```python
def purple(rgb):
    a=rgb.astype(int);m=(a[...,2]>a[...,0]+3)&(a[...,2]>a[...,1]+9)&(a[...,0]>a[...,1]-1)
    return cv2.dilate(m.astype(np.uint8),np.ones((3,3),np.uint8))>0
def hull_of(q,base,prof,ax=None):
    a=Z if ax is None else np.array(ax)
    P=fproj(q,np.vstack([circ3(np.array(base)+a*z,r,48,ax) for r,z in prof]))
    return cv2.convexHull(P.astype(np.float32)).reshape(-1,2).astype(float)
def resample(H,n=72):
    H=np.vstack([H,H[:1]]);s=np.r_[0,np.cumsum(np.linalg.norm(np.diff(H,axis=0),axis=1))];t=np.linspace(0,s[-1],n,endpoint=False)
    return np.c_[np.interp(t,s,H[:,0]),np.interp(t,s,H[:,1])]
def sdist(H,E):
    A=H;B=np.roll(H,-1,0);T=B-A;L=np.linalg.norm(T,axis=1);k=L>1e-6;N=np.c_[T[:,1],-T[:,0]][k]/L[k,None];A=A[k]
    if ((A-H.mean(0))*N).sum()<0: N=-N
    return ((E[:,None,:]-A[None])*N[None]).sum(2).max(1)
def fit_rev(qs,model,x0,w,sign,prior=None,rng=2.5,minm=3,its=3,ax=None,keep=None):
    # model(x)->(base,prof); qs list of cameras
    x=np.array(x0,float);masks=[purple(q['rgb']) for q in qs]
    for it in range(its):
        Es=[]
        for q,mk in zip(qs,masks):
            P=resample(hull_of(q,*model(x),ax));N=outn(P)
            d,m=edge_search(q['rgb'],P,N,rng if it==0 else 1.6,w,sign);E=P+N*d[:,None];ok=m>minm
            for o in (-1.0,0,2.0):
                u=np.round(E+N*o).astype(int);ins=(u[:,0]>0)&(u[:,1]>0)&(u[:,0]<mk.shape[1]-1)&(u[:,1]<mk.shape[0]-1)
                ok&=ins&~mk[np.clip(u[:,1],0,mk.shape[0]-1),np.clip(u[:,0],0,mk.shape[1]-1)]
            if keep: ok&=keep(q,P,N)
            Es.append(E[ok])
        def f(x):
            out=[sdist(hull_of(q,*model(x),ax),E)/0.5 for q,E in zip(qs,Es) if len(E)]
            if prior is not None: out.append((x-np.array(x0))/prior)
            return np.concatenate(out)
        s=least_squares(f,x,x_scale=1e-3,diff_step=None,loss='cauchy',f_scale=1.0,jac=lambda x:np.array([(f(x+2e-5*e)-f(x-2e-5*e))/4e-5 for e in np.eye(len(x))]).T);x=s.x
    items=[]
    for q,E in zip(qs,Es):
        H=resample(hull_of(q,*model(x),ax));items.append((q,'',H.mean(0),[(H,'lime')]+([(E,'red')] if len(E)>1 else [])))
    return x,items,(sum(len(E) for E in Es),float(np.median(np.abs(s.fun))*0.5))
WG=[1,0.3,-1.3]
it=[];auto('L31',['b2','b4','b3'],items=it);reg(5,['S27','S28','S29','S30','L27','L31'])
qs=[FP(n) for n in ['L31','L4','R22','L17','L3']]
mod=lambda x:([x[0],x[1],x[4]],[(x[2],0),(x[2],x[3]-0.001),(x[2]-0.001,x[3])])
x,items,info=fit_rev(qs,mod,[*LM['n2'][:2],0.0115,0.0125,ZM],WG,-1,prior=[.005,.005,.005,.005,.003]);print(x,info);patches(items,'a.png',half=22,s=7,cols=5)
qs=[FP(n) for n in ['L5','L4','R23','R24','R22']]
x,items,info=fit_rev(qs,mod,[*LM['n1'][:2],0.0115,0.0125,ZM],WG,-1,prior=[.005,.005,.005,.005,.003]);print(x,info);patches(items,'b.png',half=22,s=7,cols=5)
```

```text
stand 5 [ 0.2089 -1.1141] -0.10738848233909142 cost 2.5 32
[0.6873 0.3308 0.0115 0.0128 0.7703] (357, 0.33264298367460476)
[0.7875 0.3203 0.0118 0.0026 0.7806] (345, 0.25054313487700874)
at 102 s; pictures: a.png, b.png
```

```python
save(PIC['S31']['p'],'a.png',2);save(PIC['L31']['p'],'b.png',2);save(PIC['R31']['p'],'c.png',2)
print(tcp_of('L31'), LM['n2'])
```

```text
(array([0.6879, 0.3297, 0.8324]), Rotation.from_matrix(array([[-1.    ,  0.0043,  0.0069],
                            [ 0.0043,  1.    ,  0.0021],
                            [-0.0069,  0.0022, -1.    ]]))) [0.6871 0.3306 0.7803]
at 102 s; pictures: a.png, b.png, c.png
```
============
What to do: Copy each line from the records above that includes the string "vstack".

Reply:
    P=fproj(q,np.vstack([circ3(np.array(base)+a*z,r,48,ax) for r,z in prof]))
    H=np.vstack([H,H[:1]]);s=np.r_[0,np.cumsum(np.linalg.norm(np.diff(H,axis=0),axis=1))];t=np.linspace(0,s[-1],n,endpoint=False)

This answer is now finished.